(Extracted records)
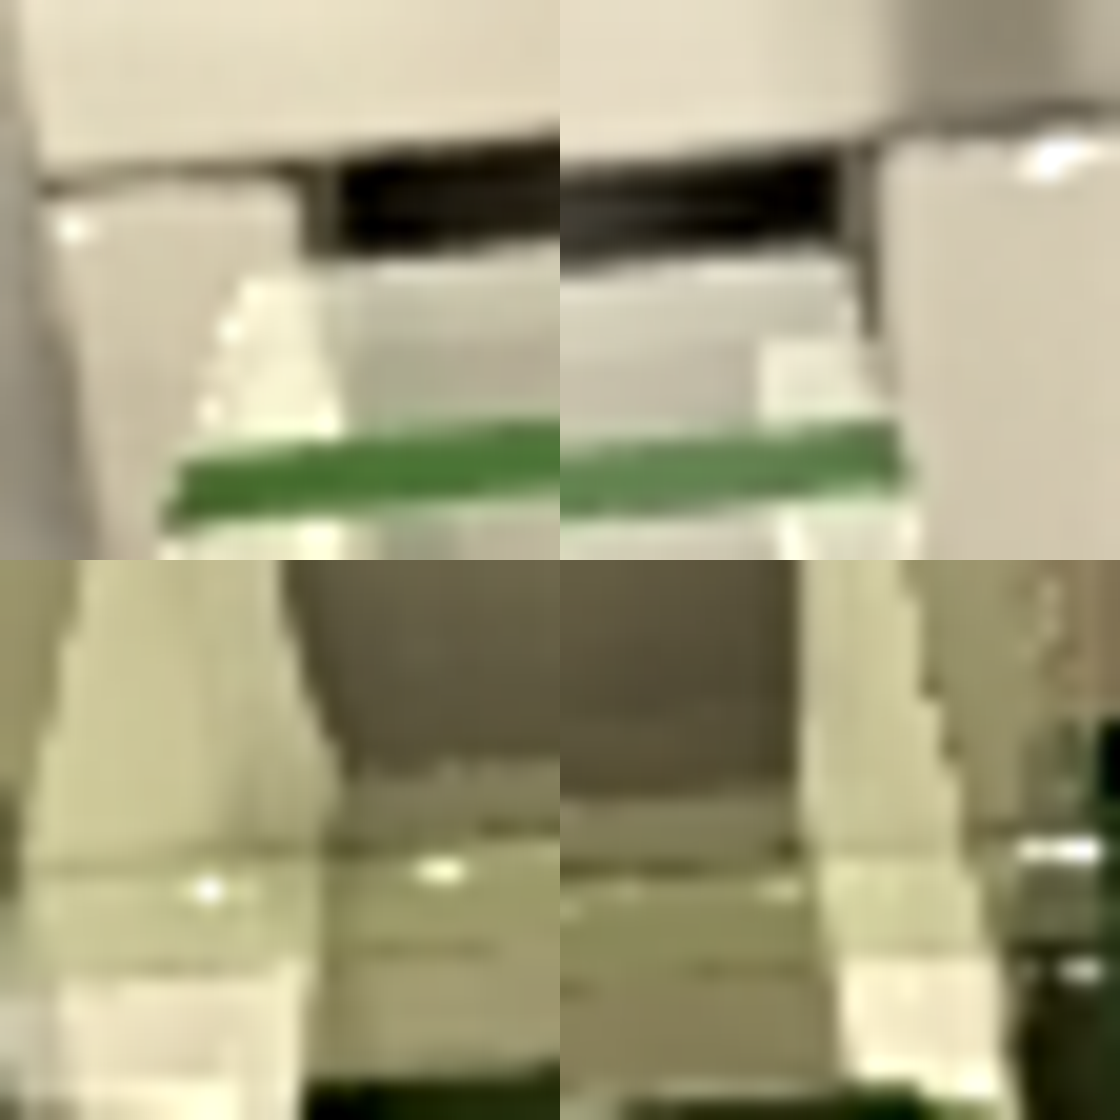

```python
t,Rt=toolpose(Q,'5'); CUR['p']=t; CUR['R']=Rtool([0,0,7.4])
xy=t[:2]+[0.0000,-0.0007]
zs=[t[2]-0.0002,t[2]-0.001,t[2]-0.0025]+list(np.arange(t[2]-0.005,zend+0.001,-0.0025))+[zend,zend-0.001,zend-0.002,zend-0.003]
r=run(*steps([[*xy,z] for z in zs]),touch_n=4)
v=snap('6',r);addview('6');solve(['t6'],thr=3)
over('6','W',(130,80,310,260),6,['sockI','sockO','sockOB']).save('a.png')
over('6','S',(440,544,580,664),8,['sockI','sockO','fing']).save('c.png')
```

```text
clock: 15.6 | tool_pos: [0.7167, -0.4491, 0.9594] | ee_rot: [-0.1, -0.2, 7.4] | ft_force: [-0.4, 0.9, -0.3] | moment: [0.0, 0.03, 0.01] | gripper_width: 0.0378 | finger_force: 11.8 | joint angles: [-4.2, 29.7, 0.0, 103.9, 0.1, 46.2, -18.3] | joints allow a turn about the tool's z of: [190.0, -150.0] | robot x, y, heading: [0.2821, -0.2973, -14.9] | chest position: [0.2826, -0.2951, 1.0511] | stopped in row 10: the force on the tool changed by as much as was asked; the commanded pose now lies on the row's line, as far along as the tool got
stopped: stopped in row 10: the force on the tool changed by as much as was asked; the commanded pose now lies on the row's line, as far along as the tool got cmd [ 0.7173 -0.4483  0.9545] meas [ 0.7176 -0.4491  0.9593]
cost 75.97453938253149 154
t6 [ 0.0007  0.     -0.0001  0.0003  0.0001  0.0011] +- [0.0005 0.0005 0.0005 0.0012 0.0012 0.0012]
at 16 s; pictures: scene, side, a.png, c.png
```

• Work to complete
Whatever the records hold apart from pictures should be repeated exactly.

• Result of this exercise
```python
t,Rt=toolpose(Q,'5'); CUR['p']=t; CUR['R']=Rtool([0,0,7.4])
xy=t[:2]+[0.0000,-0.0007]
zs=[t[2]-0.0002,t[2]-0.001,t[2]-0.0025]+list(np.arange(t[2]-0.005,zend+0.001,-0.0025))+[zend,zend-0.001,zend-0.002,zend-0.003]
r=run(*steps([[*xy,z] for z in zs]),touch_n=4)
v=snap('6',r);addview('6');solve(['t6'],thr=3)
over('6','W',(130,80,310,260),6,['sockI','sockO','sockOB']).save('a.png')
over('6','S',(440,544,580,664),8,['sockI','sockO','fing']).save('c.png')
```

```text
clock: 15.6 | tool_pos: [0.7167, -0.4491, 0.9594] | ee_rot: [-0.1, -0.2, 7.4] | ft_force: [-0.4, 0.9, -0.3] | moment: [0.0, 0.03, 0.01] | gripper_width: 0.0378 | finger_force: 11.8 | joint angles: [-4.2, 29.7, 0.0, 103.9, 0.1, 46.2, -18.3] | joints allow a turn about the tool's z of: [190.0, -150.0] | robot x, y, heading: [0.2821, -0.2973, -14.9] | chest position: [0.2826, -0.2951, 1.0511] | stopped in row 10: the force on the tool changed by as much as was asked; the commanded pose now lies on the row's line, as far along as the tool got
stopped: stopped in row 10: the force on the tool changed by as much as was asked; the commanded pose now lies on the row's line, as far along as the tool got cmd [ 0.7173 -0.4483  0.9545] meas [ 0.7176 -0.4491  0.9593]
cost 75.97453938253149 154
t6 [ 0.0007  0.     -0.0001  0.0003  0.0001  0.0011] +- [0.0005 0.0005 0.0005 0.0012 0.0012 0.0012]
at 16 s; pictures: scene, side, a.png, c.png
```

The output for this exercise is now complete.